Section 11.2 of the revised changes to Technical Guidance Document TGD-030 covers boiler selection specification. The revised issue now reads: “where natural gas supply is available, suitably-sized aluminium or stainless steel modulating boilers shall be provided”. The key wording here is aluminium. This change now allows for more competitive and efficient condensing boiler plant to be considered.
Aluminium has a number of favourable characteristics. The alloy is perfect for casting of boiler bodies with complex shapes which allow increased surface areas for maximum heat transfer with low water volumes.
As aluminium conducts heat better, in choosing this material, we can significantly reduce the exchange surfaces to achieve the same output transmission to the heating circuit with a smaller exchanger. At an equivalent output, aluminium heating bodies are therefore significantly more compact. Aluminium is three times lighter than stainless or copper.
The compactness of aluminium exchangers – combined with its excellent thermal properties – allows mechanical contractors to take advantage of significant weight reductions with the same amount of power.
Aluminium silicium is extremely flexible, which allows considerable temperature differences (up to 30k) between the boiler flow-and-return. There is no risk of metal fatigue caused by repeated thermal shocks throughout the heating season which can lead to breakage of components.
The thermal conductivity of aluminium (99.9% purity) is 237 (W.M-1.K-1 @ 20°C) while stainless is 46 (W.M-1.K-1 @ 20°C). This represents a greater heat transfer by five times that of stainless steel. This in turn allows for smaller exchangers and boiler sizes. The density of steel is more and therefore weighs more. This can become an issue on large boiler plant for installation and building structural loads.
The construction of stainless steel heating bodies involves weld assemblies, folds and pressed parts which are susceptible to the constraints relating to the operation of the boiler. The changes in temperature relating to the operation of the boiler are the root cause of stress in materials. These manufacturer welds and lock seams can be a weakness in the exchanger assembly. An aluminium boiler does not incorporate any folds or welds.
Alloy resistance to acidic conditions is critical, especially during condensing mode. Aluminium can resist these corrosive conditions due to its ability to become passive. On contact with water or oxygen, a non-porous protective layer of aluminium oxide is formed naturally. This is alumina, or the passive layer. It is this layer that makes the alloy suitable to the condensing conditions of modern boilers.
As the boiler is not susceptible to thermal shocks, the boiler can have low return temperatures. thus allowing it to condense and therefore recover heat.
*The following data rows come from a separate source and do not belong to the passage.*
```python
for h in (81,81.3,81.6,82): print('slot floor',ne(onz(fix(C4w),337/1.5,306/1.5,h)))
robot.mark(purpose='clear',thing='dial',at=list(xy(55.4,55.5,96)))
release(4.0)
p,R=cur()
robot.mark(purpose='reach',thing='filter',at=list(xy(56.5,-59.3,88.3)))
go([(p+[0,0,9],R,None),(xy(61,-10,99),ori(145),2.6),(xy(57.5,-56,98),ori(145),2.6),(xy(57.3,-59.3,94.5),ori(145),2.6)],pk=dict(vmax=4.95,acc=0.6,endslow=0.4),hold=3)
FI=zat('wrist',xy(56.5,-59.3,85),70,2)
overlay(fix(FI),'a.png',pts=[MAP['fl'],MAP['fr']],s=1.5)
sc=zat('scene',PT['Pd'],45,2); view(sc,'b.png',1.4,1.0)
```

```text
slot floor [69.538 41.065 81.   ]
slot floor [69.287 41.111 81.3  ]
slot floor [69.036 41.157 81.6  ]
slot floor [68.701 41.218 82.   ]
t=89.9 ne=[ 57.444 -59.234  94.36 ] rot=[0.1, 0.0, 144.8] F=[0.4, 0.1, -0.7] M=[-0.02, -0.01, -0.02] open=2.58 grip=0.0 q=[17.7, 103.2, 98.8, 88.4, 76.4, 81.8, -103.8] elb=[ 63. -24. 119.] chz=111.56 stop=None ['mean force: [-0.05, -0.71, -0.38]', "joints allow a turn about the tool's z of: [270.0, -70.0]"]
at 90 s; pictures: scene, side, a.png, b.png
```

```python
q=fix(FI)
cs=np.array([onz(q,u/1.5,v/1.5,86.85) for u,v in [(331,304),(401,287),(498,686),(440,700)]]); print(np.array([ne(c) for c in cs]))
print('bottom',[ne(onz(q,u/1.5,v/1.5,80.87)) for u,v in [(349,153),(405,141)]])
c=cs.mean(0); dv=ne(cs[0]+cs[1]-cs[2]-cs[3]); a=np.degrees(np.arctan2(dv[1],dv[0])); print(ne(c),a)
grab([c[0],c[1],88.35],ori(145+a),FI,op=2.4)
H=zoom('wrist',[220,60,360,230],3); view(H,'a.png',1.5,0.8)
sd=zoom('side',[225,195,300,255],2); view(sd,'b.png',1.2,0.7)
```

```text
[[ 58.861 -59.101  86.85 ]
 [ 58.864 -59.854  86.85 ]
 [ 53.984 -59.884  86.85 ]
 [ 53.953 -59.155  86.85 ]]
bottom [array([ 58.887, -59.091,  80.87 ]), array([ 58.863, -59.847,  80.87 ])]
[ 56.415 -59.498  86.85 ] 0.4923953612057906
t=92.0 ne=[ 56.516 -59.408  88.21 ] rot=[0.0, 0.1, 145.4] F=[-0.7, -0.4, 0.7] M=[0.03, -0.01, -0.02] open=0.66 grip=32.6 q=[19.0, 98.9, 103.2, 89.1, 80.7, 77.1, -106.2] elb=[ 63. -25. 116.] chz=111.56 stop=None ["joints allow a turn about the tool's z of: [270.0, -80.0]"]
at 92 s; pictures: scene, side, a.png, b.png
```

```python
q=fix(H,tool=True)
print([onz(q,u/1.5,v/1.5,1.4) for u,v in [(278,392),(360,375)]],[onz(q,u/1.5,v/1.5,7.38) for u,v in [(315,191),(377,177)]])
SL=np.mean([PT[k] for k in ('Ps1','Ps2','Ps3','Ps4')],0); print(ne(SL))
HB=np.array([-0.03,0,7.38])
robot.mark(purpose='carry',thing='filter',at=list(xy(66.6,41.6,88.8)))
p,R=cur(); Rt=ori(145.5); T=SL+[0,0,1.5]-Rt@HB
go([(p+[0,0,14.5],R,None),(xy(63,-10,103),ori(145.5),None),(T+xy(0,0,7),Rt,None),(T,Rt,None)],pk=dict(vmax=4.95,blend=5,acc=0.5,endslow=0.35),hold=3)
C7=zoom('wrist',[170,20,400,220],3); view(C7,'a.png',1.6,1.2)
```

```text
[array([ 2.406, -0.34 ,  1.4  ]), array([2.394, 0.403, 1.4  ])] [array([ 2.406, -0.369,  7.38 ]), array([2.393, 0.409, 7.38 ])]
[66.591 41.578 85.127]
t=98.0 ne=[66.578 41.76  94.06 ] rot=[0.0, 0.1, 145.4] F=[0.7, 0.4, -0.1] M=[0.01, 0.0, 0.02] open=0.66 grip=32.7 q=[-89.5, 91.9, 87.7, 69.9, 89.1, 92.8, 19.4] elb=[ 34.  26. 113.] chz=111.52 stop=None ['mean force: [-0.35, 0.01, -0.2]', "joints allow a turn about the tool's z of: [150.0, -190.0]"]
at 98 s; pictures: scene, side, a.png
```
During condensing operation, the condensate run-off flows down over the heat exchanger. This acts as a method of self-cleaning by preventing the accumulation of any residues and non-combustible materials on the exchanger and, in effect, continuously washes the exchanger.
In order for any heating system to operate properly clean neutral water is ideal. The addition of an inhibitor to the system at commissioning stage will keep any remaining grit in suspension and prolong the life of the system and the boiler. Proper system flushing to rid the pipes of filings, dirt or grit is recommended.
Water quality parameters are measured by pH, hardness, conductivity and chloride levels. These levels will vary geographically from county to county. The table shows why it is necessary to include a protective inhibitor. Steel and cast iron corrode easily on contact with water, as the pH of the water network is not naturally compatible with these alloys. Conversely, aluminium presents good resistance to neutral or even acidic pH, and is one of the metals most resistant to corrosion due to its broad tolerance range.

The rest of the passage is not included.